When it comes to the wider culinary scene in his home emirate, Shivam believes restaurants are missing the opportunity to communicate directly with their guests, relying too much on third party websites to generate feedback.

In a few short years an entire sector has emerged, with regional reach, facilitating people’s experiences of the UAE’s thousands of restaurants, cafes, hotels, bars and lounges, and all providing a platform for those people to share their thoughts.

While Jodhpur Royal Dining scores perfect fives across all the major sites, Shivam encourages a more hands on approach. He explains: “That’s why the executive chef is here, that is why the manager is here and that is why our priority is customer satisfaction.”

Having joined Jodhpur Royal Dining in 2015, Shivam is now ready to expand with new branches across Dubai, capitalising on the pace of development ahead of 2020 and helping to build momentum behind the name.

For each new restaurant a whole new team will have to be created, with the same culture as the original team, trained by Shivam.

He says: “Team building is the greatest challenge because without it we cannot do anything. It isn’t just about me cooking it’s about the team cooking. It’s about building the service staff, building the kitchen, building the whole scenario and with Jodhpur Royal Dining, it was about the concept and training – both how we teach and how they learn.”

As he sets out creating a series of dream teams, Shivam will no doubt come across many of the region’s young chefs.

Reflecting on his own career, he advises them: “Be patient.

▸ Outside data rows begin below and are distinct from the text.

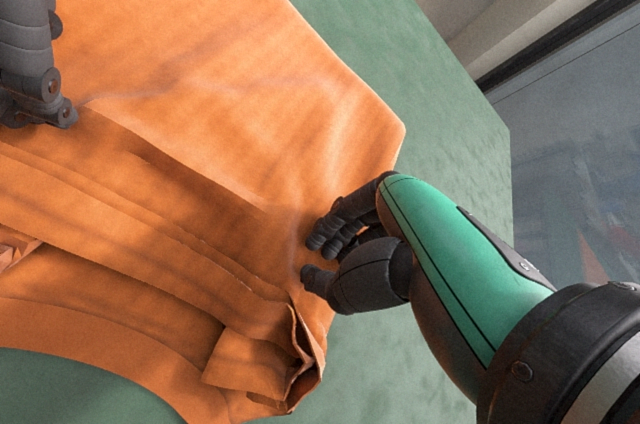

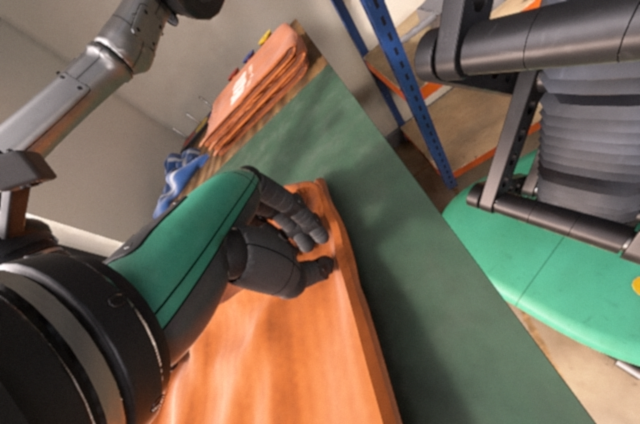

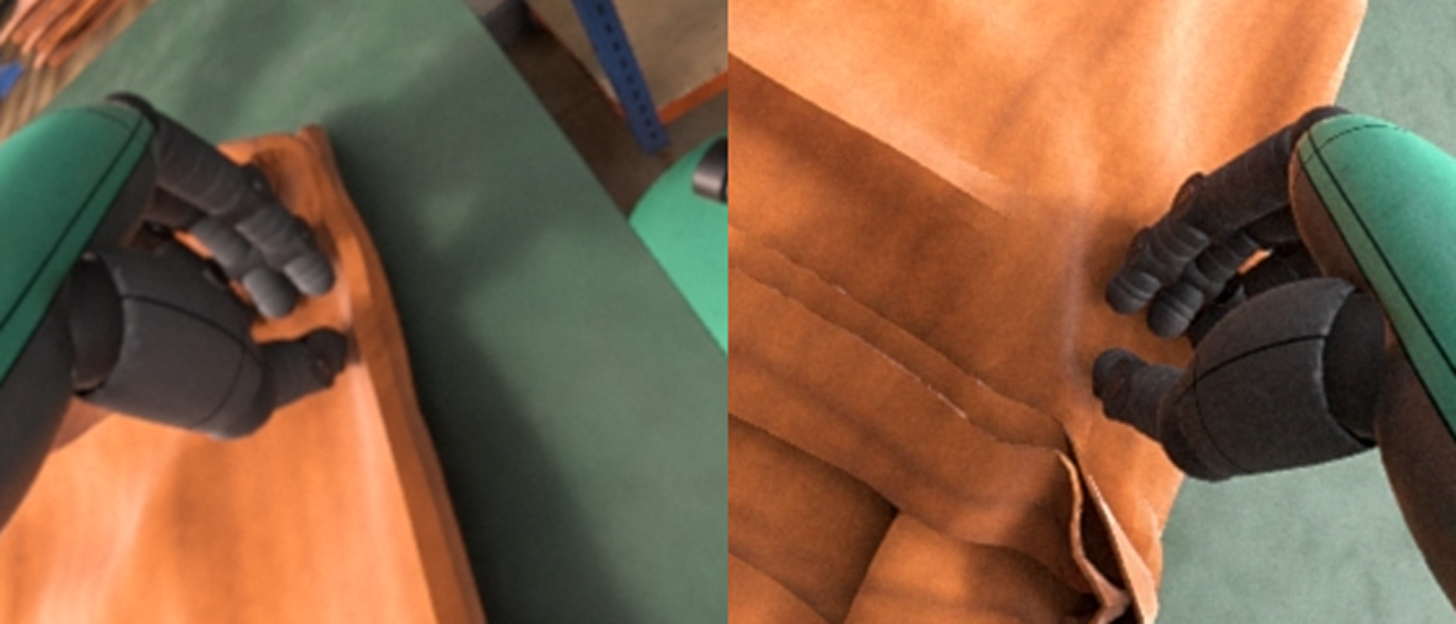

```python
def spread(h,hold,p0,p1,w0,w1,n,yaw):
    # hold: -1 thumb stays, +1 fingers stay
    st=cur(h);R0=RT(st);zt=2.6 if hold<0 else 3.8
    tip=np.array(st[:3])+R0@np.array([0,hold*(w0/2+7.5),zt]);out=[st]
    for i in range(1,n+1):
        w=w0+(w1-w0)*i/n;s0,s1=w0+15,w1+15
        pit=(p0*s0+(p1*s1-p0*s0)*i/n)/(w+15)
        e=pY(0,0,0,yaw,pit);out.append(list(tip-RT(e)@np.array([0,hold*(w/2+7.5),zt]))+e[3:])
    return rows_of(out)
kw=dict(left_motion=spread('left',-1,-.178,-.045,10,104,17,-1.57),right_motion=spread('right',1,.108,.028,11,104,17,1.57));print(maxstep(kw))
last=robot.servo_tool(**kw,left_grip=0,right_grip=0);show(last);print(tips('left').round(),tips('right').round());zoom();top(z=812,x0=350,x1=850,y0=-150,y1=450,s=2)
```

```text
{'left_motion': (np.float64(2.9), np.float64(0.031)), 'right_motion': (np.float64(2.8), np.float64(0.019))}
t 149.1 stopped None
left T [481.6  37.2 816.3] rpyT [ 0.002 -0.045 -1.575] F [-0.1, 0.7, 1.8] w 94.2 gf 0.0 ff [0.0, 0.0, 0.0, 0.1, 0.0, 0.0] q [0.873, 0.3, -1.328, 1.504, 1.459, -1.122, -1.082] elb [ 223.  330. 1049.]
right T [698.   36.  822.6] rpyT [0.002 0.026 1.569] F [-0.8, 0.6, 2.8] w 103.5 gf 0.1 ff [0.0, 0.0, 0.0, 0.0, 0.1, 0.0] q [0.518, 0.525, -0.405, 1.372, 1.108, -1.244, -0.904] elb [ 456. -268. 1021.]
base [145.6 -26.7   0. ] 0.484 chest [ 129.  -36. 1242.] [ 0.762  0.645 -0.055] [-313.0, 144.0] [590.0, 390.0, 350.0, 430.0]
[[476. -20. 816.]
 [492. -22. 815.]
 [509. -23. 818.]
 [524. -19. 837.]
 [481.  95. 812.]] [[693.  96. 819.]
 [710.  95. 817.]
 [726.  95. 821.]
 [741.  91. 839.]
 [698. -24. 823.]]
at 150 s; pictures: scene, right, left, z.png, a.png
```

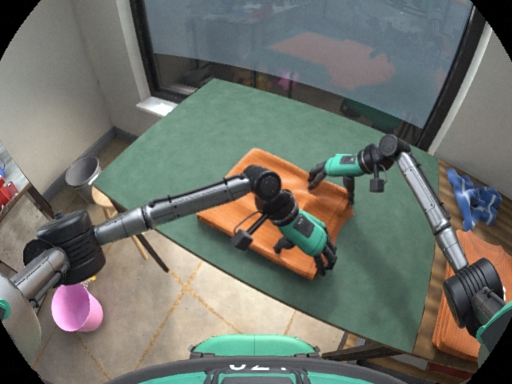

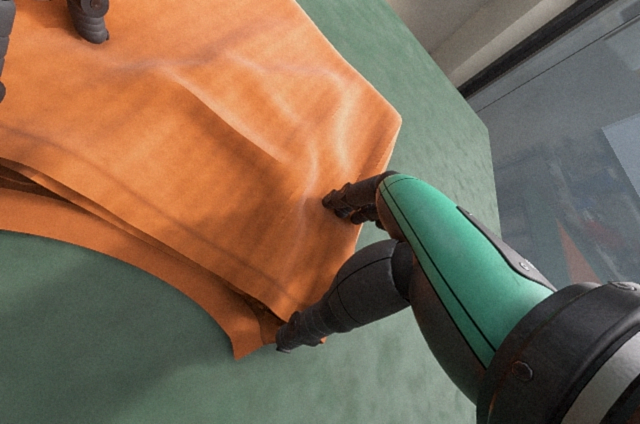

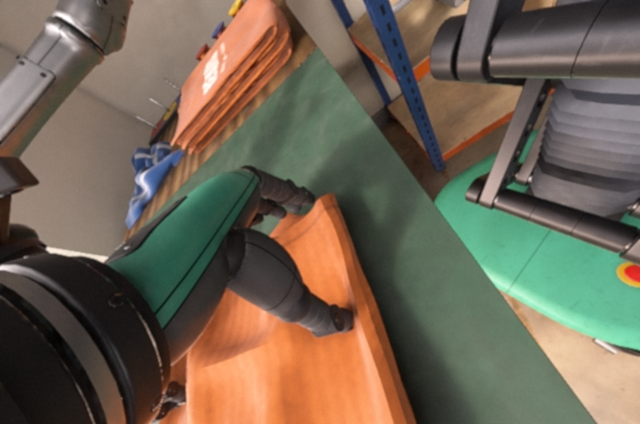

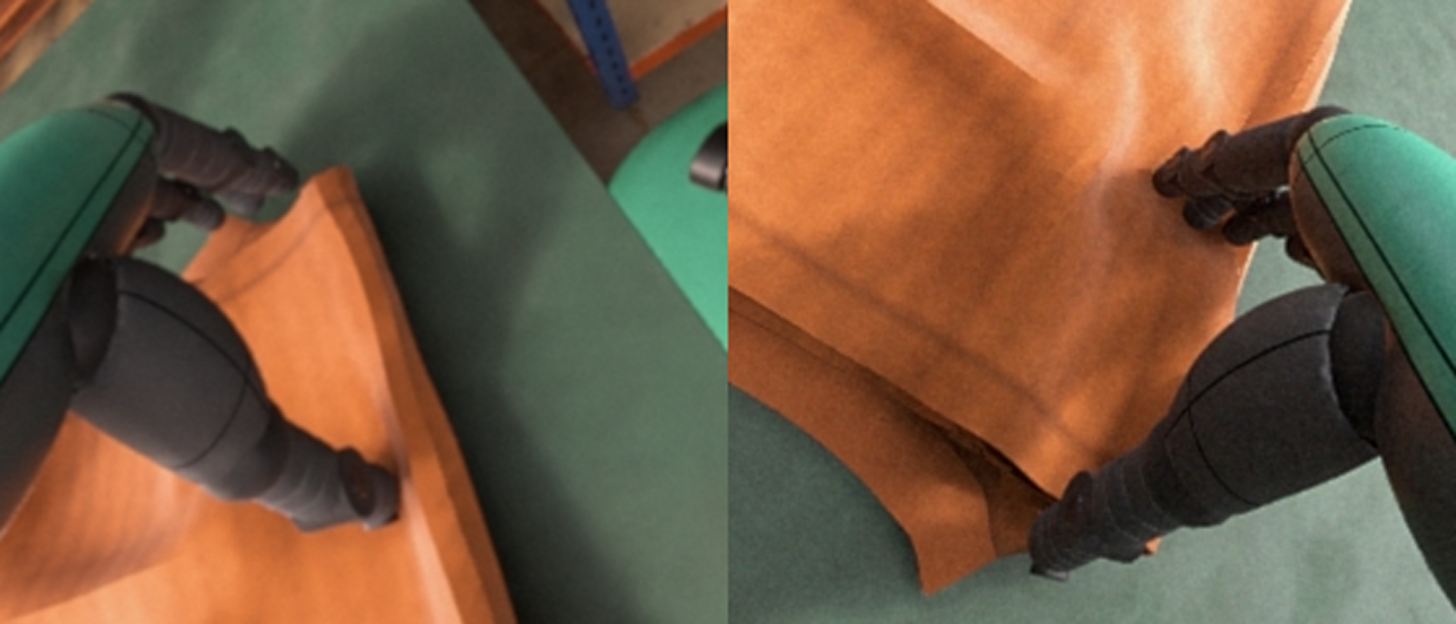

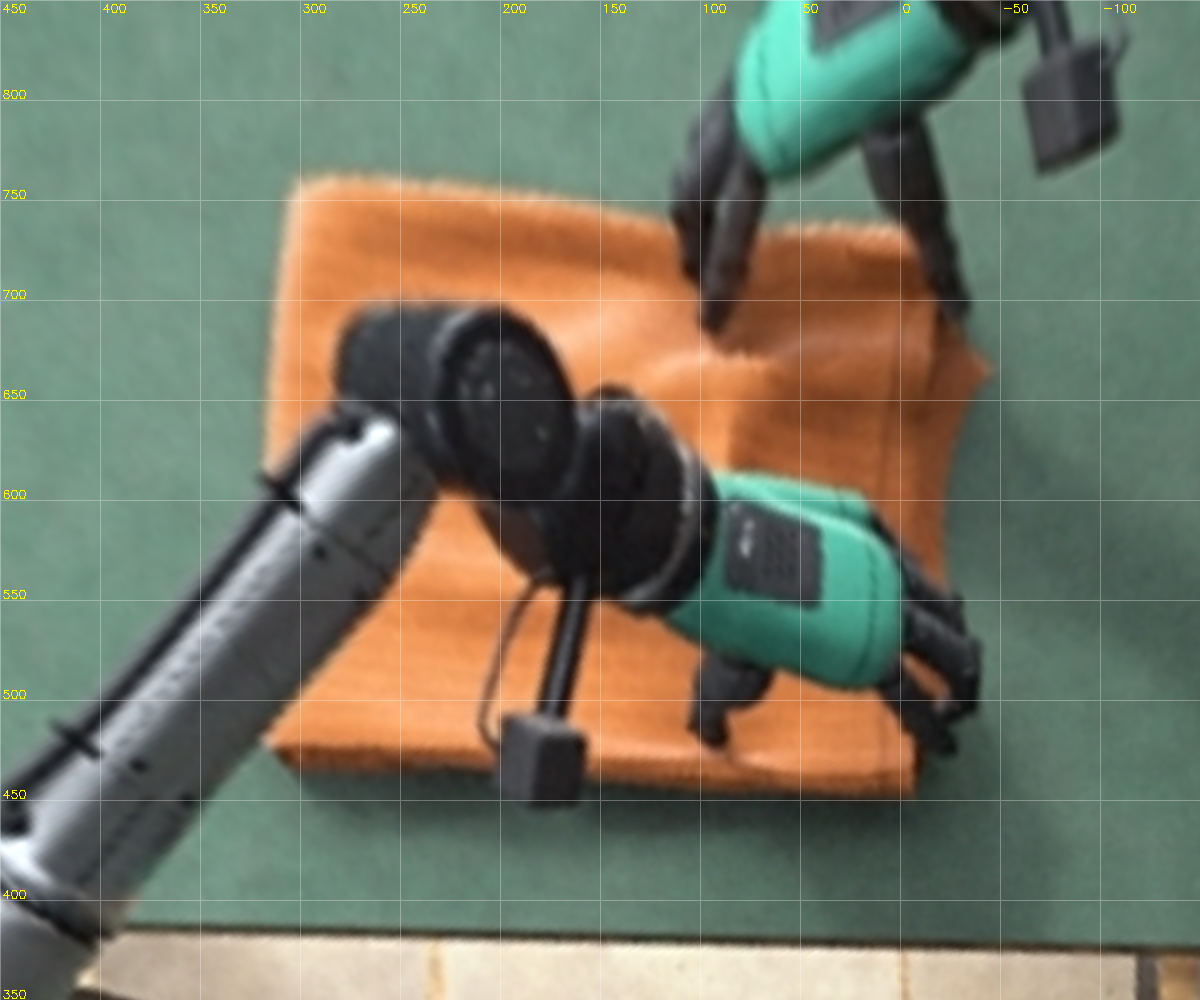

Be self-motivated. I have been in the industry for 14 years and I don’t think I have achieved anything. The new generation want to turn into executive chefs overnight and it doesn’t happen like that. You have to have some patience and some practice, and you have to work at things and have discipline.”

Whatever the road ahead brings, Jodhpur Royal Dining knows exactly what it is and exactly where it wants to go and, with Shivam’s philosophical approach to F&B that could lead anywhere, as he says: “In this industry you go through setbacks and they help you decide what you want to do. You have to lend your ears to destiny and then destiny gives it to you.”